With the shuttle gaining speed, Doran took his last bit of ore and gimped forward in a jog. When he knew he couldn’t create any more momentum, he used every muscle in his core to hurl the rock at the shuttle, grunting as he released it.

Don’t miss, he prayed while he watched the ore fly into the distance.

This was their last chance.

Please don’t miss.

Gripping the pistol in both hands, Solara fast-tapped the trigger and filled the dim evening sky with pulses of brilliance. Doran lost count of how many shots missed the mark and bounced off the hull. But then a ball of light appeared, growing brighter until he had to shield his eyes. A thunderclap rent the air, and he peeked between his fingers as the tail end of the shuttle blew apart. The blast must have breached the fuel tank because another explosion took hold, and the next thing Doran knew, engine parts were raining from the sky.
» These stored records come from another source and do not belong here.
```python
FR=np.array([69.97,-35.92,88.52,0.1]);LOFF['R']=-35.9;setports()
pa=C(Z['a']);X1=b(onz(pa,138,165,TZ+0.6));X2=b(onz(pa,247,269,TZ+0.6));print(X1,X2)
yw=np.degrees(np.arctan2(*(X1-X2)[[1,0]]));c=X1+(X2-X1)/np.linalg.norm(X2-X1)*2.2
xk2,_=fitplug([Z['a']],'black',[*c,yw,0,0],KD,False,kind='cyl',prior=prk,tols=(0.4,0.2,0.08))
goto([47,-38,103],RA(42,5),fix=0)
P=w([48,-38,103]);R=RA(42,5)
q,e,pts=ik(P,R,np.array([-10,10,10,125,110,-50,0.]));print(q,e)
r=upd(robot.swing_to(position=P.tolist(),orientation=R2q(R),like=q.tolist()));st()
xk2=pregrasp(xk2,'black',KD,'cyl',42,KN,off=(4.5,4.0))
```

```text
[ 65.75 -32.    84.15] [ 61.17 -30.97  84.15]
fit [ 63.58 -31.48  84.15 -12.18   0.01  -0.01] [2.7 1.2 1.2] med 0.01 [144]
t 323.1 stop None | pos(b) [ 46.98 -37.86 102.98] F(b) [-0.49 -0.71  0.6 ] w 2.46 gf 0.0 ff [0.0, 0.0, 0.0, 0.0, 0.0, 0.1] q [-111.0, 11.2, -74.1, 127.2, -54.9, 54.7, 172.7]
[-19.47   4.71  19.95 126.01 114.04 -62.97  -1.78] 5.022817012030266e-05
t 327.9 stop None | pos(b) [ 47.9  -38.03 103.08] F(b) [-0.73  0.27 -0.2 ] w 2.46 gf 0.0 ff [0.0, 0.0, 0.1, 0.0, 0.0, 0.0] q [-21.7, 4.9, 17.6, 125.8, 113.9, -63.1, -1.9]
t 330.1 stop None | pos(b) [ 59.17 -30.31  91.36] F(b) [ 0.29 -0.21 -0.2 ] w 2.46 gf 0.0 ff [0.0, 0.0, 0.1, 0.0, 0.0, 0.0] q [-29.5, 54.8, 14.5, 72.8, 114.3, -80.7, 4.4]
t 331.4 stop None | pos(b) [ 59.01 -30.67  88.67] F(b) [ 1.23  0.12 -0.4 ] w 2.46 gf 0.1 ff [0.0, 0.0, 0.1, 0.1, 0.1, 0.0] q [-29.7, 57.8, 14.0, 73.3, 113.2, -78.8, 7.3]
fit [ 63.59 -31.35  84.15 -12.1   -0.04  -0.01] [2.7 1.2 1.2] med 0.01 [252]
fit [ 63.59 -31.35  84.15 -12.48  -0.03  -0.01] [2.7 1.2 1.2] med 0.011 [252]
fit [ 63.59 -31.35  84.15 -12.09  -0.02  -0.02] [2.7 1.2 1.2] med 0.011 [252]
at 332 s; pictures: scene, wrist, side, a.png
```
Twisted ankle be damned, he grabbed Solara’s hand and ran toward safer ground. Metal fragments pounded the landscape, each one spurring his adrenaline until he couldn’t feel anything except the drag of half-empty air into his lungs. They’d just dodged a sheet from the hull when Doran’s body collapsed beneath his weight.

He couldn’t go any farther, not without air.

Solara dropped to her knees beside him and yanked free his oxygen tube, replacing it with hers. He started to object, but she shushed him.

“We’ll share it,” she said. “Cover your face to slow the leak.” From within his hissing helmet, Doran heard the com-link fizzle to life, followed by Solara’s message to the crew. “Renny, I need an immediate track-and-intercept,” she said. “We’ve got five minutes of oxygen to split between us. Do you copy?”

At first, there was only silence. Then Renny’s voice came through the link with four of the finest words in the English language: “We’re on our way.”





“Your chief is dead,” Doran shouted to the fifty or so pirates kneeling before him in the great hall later that night. This was the largest room on board with an oxygen supply, so the survivors who’d surrendered their weapons had gathered here. Rows of men bent their heads toward the floor, fingers laced behind their necks as they awaited judgment. He had no plans to kill them, but they didn’t need to know that.

“You’re alive by the mercy of Daro the Red,” Solara continued, resting a hand on the pulse rifle slung over her shoulder. “If you choose to bear his mark, you’ll leave here on shuttles that I’ve repaired for you. But on two conditions. First, that you never return to this wreckage site, or to the planet below it. And second, that you’ll repay Daro’s kindness if he ever calls on you for a favor.”

“If anyone objects to those terms,” Doran said, “I’m happy to escort you to the nearest air-lock.”

Not surprisingly, there were no objections.

The pirates remained on their knees until Doran summoned them, one by one, to the stage at the front of the room. There they swore allegiance to him and rolled up their sleeves to expose both wrists. Each previous chief had made a coin-size mark in the flesh, visible now as thin scars or faded tattoos. The younger Brethren wore only a single image, having served no one else but Demarkus Hahn, while seasoned veterans had brands halfway up the lengths of their forearms. Doran added his mark above the rest, an interlocking DR monogram stamped in thermal ink that would cool if he activated it.